仕方がない。両手にスーパーの袋をひっさげつつ、フードコートでしばらく時間稼ぎをしようと思うけれど、思うところは皆同じで、昼でもないのに満席。お盆ということもあるのだろうけれど。

 腕に袋の紐が食い込み、ずらすと肌が赤く変色していた。こんな時に限って、醤油や油など買い込んでしまった私は大馬鹿だ。
30分から1時間でがらっと変わる天気に人々は振り回される。圧倒的な自然の力の前で人間は、どうしたって無力だ。

 あー・・
スタバの前を通り過ぎようとした時だ。見覚えのある横顔。
咄嗟に、名前が出て来ない。彼女は友人らしき同世代の女性と朗らかに談笑していた。
本屋まで辿り着き、あーと思い出す。あの人はMさんだ。大泉洋推しのー
子ども会の役員を一緒にし、お宅に遊びに行ったこともある。ランチだって。ただ、彼女の知り合いに出会った時に他人の振りをされたあの出来事で、私の中で膨らみ掛けていた期待はバッサリ裏切られ、そのまま疎遠になった苦い思い出。

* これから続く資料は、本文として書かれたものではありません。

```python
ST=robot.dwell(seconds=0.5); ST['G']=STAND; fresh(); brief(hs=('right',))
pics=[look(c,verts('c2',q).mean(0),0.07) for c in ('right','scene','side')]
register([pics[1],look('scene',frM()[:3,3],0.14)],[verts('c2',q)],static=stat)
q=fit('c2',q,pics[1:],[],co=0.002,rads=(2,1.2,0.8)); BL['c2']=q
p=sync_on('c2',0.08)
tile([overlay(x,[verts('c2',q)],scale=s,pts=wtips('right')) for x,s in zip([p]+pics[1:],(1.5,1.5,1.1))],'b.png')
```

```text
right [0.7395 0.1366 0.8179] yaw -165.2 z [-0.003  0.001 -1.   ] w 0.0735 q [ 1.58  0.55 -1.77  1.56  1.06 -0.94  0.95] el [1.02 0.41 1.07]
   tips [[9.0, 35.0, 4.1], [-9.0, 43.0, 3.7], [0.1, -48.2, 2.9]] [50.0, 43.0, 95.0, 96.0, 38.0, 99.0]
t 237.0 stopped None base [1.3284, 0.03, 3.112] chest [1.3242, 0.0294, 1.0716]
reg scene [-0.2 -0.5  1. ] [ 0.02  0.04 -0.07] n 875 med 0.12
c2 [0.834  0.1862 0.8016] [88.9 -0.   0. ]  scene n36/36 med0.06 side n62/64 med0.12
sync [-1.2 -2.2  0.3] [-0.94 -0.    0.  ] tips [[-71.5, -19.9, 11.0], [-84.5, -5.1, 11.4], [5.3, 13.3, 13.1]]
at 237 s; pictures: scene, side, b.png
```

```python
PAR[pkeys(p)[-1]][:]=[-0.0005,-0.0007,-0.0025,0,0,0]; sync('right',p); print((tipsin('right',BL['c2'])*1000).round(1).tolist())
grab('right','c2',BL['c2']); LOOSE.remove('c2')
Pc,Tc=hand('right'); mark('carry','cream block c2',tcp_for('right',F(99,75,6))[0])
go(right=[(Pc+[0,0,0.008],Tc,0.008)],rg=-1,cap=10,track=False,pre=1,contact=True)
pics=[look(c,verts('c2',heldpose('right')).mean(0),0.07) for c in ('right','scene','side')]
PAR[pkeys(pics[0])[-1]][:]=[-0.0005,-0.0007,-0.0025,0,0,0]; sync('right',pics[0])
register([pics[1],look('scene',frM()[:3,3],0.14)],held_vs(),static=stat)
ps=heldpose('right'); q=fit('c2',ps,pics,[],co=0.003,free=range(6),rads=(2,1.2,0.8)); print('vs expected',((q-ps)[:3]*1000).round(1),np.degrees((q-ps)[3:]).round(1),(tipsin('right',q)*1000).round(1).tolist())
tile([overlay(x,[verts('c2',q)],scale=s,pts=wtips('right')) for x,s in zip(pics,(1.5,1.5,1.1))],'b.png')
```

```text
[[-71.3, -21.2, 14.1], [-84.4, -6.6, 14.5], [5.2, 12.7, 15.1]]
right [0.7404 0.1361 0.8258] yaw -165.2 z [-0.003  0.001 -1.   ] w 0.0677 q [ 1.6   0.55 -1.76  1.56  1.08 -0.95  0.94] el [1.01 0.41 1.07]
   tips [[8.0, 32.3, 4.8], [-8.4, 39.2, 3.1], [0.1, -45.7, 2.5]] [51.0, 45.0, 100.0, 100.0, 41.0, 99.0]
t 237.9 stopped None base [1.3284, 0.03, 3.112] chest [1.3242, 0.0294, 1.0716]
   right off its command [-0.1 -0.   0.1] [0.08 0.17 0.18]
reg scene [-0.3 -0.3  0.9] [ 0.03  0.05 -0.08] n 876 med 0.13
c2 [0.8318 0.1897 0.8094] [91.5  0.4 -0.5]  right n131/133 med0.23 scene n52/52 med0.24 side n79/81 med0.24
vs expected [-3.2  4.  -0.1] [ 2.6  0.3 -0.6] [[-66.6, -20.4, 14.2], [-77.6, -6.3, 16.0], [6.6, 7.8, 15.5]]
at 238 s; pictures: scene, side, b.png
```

 普段、記憶の底に埋まっている思い出したくもない出来事。
それは、ゲリラ豪雨のように突然やって来て、私の心をかき乱す。
ちょっとしたことでも、傷付いたことに変わりない。

「お久しぶり。」

 今、あの場に行き、笑顔でそう声を掛けたら彼女はどんな顔をするだろう。
他人の振りをするだろうか?
モール内に、外の雨の音は届かない。そろそろ、豪雨は過ぎ去っただろうか。